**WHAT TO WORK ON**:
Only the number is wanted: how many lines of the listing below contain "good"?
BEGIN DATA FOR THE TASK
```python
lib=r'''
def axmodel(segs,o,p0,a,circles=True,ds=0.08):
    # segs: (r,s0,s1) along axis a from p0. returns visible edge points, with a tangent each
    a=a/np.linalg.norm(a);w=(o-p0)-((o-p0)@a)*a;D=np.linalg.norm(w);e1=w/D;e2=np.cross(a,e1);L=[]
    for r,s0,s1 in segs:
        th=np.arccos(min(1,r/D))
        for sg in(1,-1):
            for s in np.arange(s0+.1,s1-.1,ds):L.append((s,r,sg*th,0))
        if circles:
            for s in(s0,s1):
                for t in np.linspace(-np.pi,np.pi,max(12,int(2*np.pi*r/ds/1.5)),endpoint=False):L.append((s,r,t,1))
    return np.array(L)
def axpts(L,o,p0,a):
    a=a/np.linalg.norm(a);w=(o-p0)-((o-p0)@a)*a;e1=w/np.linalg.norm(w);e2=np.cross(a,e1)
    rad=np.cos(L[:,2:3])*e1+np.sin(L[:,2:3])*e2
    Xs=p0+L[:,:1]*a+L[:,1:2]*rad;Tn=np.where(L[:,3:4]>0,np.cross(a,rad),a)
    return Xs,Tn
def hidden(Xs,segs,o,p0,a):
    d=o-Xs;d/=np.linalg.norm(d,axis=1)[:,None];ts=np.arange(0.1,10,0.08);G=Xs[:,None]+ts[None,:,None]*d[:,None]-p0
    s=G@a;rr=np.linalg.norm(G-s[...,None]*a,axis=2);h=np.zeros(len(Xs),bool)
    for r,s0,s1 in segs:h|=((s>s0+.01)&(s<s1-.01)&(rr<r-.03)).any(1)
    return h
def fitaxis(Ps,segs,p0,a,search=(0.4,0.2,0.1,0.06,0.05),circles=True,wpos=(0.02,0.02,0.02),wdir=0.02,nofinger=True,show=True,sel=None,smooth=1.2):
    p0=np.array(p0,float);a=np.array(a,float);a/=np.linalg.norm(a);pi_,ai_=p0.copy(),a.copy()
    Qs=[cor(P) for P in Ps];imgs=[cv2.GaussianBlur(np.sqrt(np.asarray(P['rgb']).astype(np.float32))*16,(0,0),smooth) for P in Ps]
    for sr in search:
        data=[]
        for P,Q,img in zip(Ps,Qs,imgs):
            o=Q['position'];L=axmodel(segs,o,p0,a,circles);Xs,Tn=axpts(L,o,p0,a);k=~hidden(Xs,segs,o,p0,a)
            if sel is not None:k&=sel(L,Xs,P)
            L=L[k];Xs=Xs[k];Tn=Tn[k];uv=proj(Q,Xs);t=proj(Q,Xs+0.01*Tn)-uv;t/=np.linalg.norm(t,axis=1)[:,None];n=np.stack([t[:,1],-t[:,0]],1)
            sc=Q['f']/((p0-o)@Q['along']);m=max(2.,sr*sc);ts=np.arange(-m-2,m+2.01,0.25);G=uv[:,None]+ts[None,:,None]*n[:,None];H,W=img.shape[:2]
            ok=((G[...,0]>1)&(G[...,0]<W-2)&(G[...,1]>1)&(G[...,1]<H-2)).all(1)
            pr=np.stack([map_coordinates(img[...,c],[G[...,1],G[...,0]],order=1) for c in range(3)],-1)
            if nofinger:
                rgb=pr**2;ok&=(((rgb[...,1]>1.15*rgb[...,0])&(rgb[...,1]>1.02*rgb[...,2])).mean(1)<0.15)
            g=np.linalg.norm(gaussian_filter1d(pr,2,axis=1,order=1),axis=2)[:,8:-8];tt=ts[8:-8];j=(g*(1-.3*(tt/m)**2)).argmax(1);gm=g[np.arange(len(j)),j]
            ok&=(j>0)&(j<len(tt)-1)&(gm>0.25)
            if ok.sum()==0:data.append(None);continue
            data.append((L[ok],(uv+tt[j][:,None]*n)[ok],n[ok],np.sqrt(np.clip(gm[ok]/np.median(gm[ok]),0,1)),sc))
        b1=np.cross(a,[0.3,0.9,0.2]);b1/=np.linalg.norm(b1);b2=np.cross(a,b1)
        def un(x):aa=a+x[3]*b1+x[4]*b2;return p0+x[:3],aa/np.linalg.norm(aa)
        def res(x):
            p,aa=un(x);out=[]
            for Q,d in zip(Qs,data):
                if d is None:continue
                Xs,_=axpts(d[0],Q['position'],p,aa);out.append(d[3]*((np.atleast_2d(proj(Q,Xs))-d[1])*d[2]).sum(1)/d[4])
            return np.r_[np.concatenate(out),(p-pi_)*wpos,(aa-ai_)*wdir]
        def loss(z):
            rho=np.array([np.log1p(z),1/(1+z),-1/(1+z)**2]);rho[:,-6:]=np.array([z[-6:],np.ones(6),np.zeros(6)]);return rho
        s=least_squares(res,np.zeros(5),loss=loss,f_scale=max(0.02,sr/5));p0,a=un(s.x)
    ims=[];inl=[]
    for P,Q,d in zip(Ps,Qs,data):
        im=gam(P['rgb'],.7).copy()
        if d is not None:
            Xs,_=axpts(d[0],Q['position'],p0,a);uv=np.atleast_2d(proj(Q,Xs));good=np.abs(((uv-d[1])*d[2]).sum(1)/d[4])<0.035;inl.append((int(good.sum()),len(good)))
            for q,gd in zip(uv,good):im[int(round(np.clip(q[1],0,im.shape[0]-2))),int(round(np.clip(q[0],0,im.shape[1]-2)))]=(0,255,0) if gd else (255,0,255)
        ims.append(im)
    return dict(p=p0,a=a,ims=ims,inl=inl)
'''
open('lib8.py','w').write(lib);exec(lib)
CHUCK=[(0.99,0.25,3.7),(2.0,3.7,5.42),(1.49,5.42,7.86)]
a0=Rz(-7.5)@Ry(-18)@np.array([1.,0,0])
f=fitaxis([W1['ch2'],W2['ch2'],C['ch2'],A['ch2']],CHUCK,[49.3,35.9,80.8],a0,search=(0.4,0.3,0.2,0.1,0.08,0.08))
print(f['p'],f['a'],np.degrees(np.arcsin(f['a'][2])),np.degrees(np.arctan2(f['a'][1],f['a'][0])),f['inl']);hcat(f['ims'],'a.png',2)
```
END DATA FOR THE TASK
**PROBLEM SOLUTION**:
2